By NANCY KIMBALL/The Daily Inter Lake

A 70-lot subdivision on nearly 800 acres of Plum Creek land along Pleasant Valley Road north of Marion is working its way through the county planning process.

Township 110 Land Co., a real estate investment trust owned by Plum Creek Timber Co., is seeking preliminary plat approval for Haskell's Pass, a private, gated community with lots ranging from 3 acres to just under 102 acres.

Applicant Peter Strelinger, employed by Township 110, has been working with the Little Bitterroot Lake Land Use Advisory Committee for some time. But he and land planner Dave DeGrandpre with Land Solutions met publicly with advisory committee members for the first time on Tuesday.

"This the biggest project that has come through here since I've been on the board," advisory committee chairman Jeffrey Ellingson told the committee, arguing for more time to answer all concerns rather than rushing it to the Flathead County Planning Board on Dec. 3.
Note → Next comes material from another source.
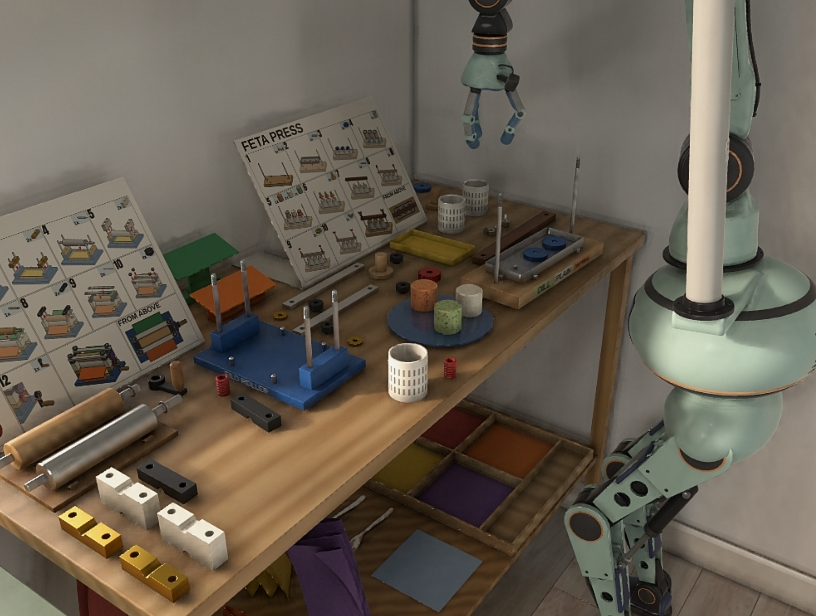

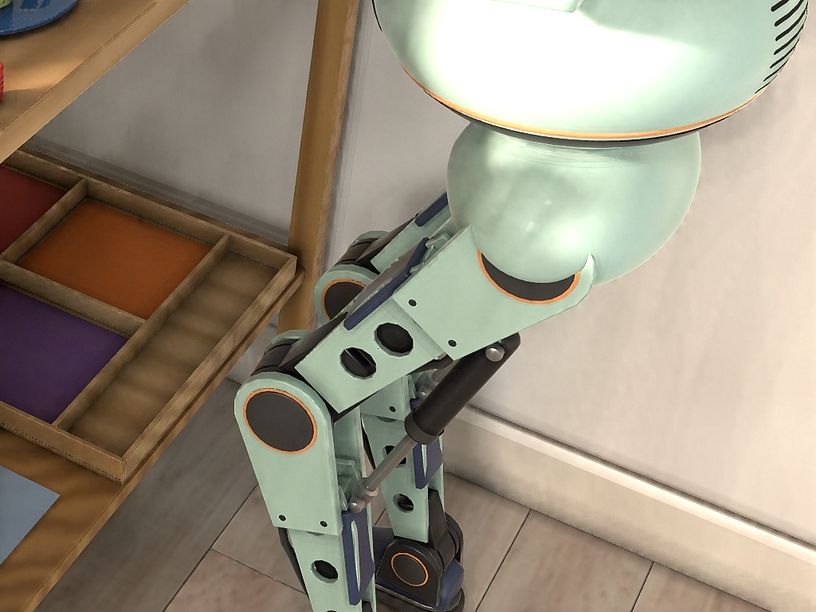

Strelinger said a delay would push the process off until after the first of the year, adding "I can't do that."

So county planning staffers, advisory committee members, Strelinger and Plum Creek will work to answer concerns about Haskell's Pass over the coming days.

The full advisory committee will meet again at 4:30 p.m. Monday at the Earl Bennett Building in Kalispell. The committee's recommendation then goes to the Flathead County Planning Board at 6 p.m. Dec. 3.

Township 110 Land Co. proposes one looped access road off Pleasant Valley Road to reach several cul-de-sacs off that loop to serve 70 home sites spread across 798 acres of forested creek-bottom and steep land with rocky cliffs. There's also an 11-acre community park and two more acres in scattered locations, plus hiking and biking trails.

Public access to the trails depends on whether the county accepts the deed to some land along Pleasant Valley Road and Bonneville Power transmission lines that would connect with a public trail system along a railroad easement to the northeast.

It all lies just north of Lodgepole Drive on the north shore of Little Bitterroot Lake, with all but one 13.4-acre parcel in the Little Bitterroot Lake zoning area.

Developers propose on-site individual wells and septics, a central solid waste pickup site, 100-foot native growth protection easements, a 150-foot setback from Herrig Creek that runs through the subdivision and other homeowner covenants that establish higher standards than county minimums.

But Citizens for a Better Flathead and others expressed concerns about water quality, compliance with the neighborhood plan, safety, wildlife impacts, adequacy of sanitation systems and storm water retention, wetland protection, road paving, weed control and specifically designated open space.

In the overall subdivision, density works out to one homesite per 11.4 acres. In the Little Bitterroot Lake zoning, density is 10.3 acres per homesite.